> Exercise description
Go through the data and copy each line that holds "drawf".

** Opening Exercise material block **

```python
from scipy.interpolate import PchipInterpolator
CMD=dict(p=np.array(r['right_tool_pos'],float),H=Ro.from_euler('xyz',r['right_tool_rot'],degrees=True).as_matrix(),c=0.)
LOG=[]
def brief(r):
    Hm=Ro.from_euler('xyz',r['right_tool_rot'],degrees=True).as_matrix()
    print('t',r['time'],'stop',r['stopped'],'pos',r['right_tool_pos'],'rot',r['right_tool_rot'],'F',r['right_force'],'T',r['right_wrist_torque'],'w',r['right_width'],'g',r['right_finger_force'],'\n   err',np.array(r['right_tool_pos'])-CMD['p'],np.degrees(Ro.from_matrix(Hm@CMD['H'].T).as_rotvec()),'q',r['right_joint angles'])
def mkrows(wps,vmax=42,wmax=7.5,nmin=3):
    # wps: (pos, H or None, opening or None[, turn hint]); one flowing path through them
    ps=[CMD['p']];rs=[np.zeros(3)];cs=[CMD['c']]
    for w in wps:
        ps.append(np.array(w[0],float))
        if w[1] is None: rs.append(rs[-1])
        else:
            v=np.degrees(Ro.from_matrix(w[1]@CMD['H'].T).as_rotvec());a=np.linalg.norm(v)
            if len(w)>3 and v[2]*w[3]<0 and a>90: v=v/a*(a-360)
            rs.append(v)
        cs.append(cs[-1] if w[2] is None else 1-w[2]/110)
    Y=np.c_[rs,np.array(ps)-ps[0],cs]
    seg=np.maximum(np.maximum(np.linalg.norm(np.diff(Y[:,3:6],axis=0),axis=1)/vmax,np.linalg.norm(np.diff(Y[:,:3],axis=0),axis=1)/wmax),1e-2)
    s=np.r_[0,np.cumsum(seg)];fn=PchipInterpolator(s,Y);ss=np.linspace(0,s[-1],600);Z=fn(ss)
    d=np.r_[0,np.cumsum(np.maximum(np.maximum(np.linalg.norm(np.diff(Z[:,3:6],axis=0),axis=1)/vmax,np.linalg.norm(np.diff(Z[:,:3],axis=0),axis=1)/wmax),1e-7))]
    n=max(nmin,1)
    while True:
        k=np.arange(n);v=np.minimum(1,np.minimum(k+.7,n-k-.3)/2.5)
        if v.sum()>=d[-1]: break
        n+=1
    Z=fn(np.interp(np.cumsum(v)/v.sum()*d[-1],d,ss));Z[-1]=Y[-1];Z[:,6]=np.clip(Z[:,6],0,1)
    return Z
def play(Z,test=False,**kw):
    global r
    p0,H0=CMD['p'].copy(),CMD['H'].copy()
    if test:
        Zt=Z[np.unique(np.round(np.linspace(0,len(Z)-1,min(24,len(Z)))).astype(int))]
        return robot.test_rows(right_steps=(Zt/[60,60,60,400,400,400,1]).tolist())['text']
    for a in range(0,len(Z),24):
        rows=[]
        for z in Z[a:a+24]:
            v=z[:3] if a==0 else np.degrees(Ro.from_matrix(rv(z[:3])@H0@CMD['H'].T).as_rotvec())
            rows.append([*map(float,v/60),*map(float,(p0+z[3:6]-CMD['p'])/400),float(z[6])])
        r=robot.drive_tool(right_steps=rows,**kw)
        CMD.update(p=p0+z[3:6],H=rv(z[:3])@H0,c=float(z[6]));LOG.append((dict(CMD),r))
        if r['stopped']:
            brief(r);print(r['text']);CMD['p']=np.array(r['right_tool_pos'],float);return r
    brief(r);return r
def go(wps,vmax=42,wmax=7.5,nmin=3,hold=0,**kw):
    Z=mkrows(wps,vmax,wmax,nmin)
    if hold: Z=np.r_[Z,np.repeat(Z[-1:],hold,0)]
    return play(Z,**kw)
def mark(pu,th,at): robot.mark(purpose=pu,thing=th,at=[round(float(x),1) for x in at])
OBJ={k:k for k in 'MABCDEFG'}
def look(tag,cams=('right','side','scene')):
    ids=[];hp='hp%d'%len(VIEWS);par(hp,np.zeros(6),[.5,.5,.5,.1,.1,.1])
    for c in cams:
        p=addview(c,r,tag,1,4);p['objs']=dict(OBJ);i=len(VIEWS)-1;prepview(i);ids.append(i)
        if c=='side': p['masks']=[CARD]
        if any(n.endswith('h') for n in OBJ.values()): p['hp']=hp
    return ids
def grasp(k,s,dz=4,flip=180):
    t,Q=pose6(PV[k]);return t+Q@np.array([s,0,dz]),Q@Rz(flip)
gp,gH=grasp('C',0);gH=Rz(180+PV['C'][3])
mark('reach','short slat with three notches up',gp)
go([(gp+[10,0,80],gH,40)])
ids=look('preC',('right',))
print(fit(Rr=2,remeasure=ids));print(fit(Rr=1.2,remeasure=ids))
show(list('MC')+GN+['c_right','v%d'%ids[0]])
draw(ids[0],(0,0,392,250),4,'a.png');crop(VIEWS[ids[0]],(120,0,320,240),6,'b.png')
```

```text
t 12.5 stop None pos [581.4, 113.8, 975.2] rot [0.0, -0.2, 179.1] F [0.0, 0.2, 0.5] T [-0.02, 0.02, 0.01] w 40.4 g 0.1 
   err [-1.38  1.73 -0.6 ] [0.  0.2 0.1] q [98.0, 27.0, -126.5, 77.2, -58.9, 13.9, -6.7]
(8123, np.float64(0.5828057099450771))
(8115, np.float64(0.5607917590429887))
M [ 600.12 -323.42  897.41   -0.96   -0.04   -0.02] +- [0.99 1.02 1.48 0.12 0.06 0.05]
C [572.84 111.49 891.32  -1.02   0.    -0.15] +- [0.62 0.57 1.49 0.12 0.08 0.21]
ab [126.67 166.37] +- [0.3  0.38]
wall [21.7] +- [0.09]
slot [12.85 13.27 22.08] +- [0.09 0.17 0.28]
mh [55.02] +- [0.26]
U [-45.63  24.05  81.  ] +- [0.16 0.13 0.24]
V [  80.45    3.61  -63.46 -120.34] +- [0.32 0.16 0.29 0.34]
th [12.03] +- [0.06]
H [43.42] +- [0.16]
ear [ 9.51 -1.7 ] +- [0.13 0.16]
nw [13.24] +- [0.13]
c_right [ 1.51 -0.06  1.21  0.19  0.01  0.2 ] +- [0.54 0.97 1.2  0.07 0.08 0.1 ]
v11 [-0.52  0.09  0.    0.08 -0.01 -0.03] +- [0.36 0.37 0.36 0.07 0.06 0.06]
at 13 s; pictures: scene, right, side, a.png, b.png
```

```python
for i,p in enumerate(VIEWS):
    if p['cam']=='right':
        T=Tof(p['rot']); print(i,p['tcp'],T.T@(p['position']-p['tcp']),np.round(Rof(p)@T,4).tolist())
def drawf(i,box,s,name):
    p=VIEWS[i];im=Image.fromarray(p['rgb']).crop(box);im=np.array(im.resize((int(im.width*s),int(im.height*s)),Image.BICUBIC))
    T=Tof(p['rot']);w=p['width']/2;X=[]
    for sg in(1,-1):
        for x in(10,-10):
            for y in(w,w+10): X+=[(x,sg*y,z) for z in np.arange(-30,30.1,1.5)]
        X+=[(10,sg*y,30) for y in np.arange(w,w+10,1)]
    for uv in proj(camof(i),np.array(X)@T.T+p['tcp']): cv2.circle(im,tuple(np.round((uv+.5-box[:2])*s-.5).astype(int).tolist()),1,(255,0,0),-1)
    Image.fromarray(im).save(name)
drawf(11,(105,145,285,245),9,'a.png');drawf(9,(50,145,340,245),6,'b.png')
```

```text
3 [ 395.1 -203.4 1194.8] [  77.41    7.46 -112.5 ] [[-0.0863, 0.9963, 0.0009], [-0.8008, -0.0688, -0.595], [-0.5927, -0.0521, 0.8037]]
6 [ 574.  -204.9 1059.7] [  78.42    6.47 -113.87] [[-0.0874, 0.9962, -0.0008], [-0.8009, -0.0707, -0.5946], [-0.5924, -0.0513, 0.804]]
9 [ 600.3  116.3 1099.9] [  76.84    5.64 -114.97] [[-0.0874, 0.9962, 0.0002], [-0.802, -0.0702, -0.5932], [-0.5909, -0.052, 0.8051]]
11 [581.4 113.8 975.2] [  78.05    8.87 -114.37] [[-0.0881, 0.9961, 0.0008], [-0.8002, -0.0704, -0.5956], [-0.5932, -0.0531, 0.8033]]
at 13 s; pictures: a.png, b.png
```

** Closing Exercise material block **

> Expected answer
def drawf(i,box,s,name):
drawf(11,(105,145,285,245),9,'a.png');drawf(9,(50,145,340,245),6,'b.png')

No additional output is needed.